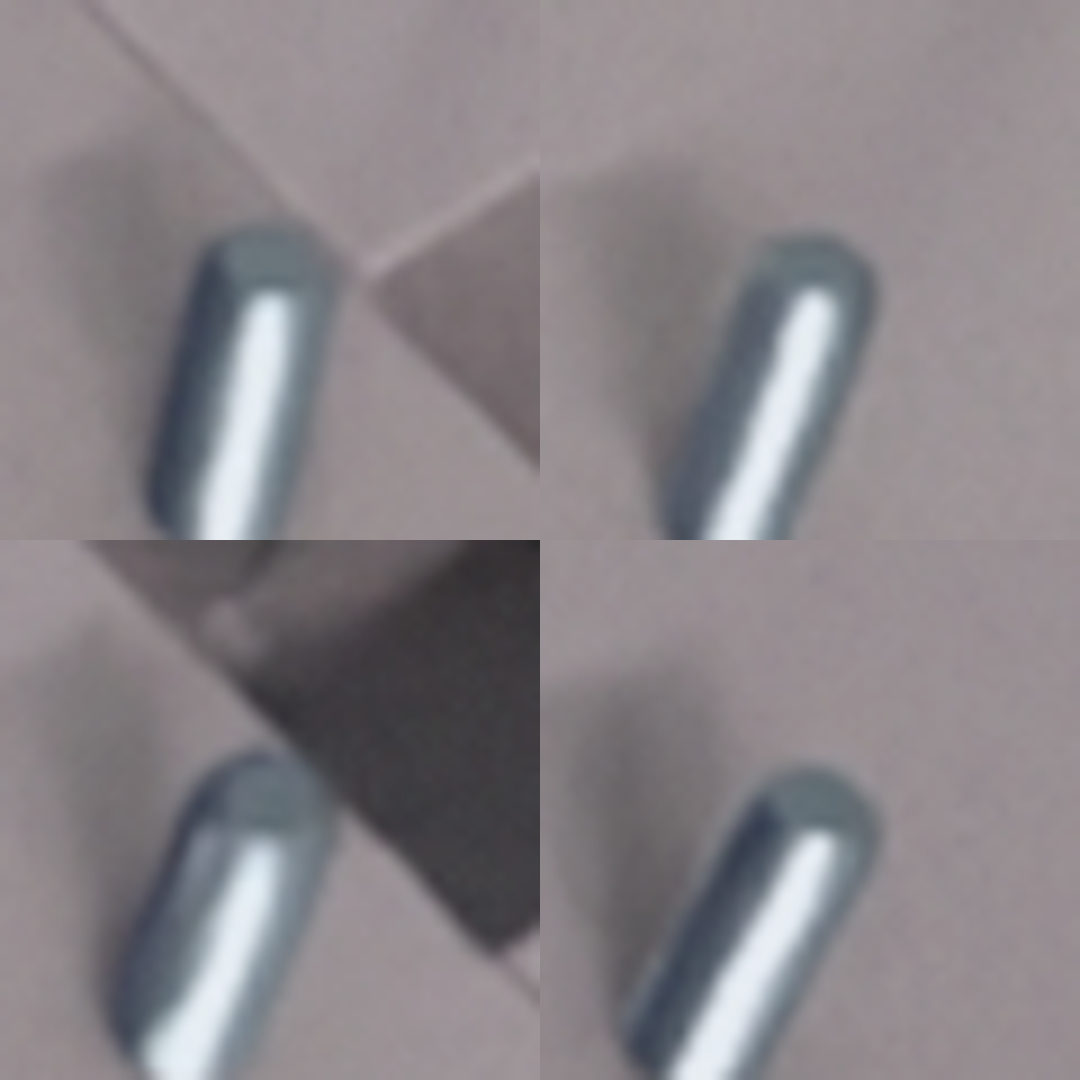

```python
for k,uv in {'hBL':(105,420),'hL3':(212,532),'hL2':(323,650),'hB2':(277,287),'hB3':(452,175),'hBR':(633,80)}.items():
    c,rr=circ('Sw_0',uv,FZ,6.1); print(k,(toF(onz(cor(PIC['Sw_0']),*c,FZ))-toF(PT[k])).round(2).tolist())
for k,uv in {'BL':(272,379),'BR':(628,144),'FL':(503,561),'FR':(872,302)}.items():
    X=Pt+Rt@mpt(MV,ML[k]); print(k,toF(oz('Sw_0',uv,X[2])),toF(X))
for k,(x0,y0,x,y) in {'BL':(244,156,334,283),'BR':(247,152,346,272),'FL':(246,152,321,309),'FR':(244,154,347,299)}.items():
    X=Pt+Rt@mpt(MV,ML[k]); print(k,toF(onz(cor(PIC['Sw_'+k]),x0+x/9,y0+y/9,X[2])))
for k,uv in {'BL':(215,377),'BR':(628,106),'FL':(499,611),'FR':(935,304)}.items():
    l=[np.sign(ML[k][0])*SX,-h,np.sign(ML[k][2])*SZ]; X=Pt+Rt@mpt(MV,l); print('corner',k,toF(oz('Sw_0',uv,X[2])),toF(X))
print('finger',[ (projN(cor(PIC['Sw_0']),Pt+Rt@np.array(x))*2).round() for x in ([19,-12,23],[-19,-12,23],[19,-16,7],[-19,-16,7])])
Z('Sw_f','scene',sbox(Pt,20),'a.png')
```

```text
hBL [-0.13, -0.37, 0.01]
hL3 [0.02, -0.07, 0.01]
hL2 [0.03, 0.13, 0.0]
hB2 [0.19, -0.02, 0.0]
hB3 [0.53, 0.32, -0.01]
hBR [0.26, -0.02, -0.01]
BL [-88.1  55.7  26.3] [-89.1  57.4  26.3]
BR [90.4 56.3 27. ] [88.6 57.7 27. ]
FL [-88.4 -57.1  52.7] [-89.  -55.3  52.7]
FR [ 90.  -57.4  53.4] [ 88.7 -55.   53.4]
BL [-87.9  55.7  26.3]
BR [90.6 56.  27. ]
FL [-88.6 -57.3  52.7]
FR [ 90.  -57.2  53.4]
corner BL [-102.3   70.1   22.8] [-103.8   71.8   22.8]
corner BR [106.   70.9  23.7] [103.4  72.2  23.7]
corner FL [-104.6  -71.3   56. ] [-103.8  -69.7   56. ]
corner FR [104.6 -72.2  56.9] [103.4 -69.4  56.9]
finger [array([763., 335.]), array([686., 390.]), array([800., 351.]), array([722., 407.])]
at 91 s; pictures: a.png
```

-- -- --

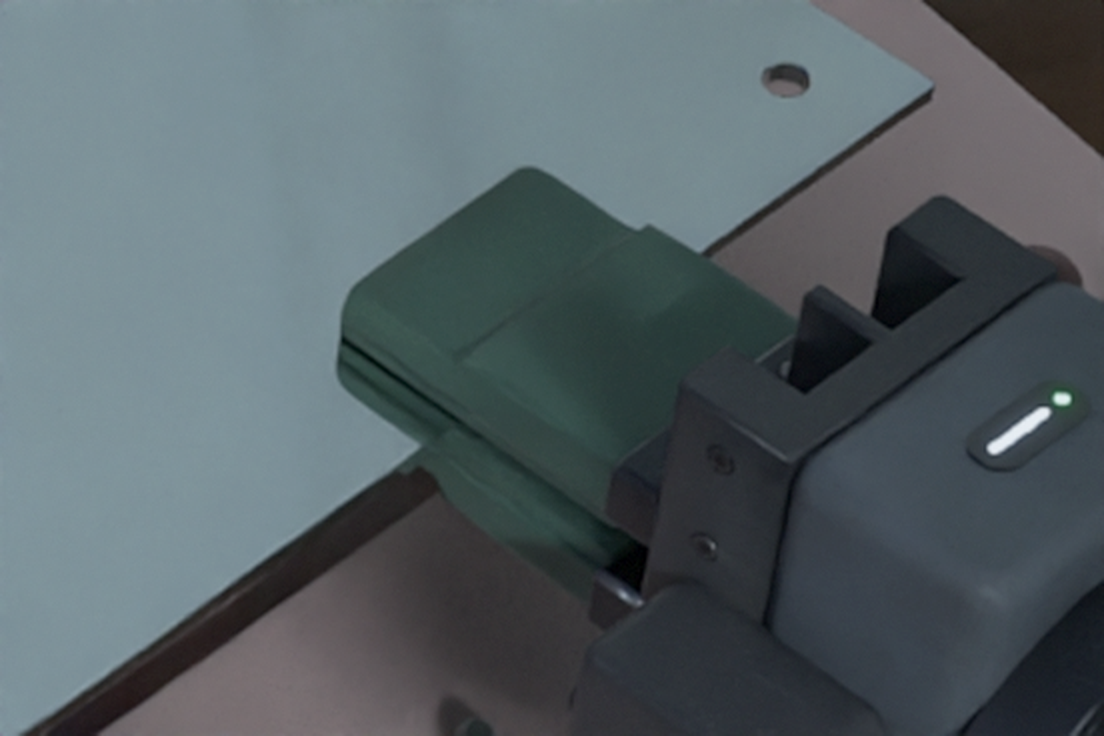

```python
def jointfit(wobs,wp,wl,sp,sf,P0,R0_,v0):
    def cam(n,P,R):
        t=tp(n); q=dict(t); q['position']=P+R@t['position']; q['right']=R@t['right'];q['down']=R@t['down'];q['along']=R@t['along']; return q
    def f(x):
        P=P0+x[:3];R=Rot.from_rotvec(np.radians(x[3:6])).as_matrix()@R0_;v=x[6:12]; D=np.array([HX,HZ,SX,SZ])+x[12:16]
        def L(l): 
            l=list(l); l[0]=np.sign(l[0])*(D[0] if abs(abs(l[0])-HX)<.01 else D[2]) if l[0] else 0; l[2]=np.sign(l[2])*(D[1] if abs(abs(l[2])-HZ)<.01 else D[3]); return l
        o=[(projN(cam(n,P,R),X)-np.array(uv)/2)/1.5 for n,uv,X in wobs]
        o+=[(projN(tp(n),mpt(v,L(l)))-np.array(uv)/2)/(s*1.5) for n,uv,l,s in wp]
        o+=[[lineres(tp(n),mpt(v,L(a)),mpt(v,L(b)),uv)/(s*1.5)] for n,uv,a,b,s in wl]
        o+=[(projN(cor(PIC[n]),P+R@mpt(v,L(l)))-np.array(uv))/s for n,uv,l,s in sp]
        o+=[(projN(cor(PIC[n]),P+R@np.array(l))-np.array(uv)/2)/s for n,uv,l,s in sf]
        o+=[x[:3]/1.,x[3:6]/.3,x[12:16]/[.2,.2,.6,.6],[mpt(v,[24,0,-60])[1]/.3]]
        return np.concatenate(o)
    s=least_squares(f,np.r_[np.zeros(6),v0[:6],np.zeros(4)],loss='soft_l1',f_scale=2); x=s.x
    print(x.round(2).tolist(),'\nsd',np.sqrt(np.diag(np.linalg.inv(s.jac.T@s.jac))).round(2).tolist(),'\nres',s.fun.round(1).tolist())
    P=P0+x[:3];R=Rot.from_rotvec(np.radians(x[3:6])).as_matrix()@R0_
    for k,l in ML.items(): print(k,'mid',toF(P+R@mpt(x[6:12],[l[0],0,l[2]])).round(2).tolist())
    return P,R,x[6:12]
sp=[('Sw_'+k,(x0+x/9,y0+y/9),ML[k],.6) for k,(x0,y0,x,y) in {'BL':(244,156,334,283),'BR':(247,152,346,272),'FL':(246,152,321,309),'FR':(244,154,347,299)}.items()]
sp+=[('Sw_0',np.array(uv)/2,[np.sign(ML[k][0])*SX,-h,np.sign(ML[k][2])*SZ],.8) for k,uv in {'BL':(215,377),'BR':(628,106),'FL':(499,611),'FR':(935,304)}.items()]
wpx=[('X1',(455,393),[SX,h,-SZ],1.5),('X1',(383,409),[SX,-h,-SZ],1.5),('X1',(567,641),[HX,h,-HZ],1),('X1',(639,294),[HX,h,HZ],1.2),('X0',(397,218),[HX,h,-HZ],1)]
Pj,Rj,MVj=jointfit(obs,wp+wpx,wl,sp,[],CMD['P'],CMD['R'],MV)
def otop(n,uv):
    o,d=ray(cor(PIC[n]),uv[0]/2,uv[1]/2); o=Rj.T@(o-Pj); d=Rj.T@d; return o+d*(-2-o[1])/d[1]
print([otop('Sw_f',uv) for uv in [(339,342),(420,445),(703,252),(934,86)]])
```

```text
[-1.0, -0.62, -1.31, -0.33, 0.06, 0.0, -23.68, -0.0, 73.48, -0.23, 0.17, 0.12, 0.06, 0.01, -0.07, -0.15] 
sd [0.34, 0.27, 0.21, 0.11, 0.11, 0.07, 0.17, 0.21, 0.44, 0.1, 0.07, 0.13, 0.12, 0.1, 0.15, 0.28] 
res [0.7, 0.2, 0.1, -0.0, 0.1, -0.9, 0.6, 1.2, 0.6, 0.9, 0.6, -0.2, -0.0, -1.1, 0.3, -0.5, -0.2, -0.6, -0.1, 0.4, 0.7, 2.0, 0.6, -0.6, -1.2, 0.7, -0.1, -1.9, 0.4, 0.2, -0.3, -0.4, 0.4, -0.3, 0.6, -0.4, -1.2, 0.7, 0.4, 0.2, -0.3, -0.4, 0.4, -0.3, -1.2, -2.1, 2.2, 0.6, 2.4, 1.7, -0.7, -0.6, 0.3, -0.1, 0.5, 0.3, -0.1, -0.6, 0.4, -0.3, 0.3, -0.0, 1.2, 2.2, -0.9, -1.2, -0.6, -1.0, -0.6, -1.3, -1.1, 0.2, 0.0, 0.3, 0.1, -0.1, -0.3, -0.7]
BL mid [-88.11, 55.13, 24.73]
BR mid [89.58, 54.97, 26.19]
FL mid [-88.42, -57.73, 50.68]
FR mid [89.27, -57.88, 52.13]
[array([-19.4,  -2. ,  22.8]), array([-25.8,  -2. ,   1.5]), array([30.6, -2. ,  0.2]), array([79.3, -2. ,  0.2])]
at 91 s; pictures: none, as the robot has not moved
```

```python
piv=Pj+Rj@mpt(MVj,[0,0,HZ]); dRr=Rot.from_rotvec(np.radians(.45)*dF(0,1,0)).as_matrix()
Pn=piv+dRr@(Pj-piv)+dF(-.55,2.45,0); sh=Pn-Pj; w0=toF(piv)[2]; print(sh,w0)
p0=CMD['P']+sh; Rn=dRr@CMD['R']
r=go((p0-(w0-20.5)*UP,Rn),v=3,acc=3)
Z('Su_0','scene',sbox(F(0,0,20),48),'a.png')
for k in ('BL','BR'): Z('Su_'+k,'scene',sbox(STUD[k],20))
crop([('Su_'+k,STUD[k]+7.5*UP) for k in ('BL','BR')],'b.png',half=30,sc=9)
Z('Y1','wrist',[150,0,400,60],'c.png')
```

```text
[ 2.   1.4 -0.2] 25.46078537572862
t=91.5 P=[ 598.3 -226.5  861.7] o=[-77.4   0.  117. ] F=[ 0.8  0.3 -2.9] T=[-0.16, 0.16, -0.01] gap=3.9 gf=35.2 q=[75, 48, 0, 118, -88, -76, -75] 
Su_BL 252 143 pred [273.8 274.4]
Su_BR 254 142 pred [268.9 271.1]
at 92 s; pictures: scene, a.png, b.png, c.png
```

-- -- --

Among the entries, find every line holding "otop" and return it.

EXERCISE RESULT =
def otop(n,uv):
print([otop('Sw_f',uv) for uv in [(339,342),(420,445),(703,252),(934,86)]])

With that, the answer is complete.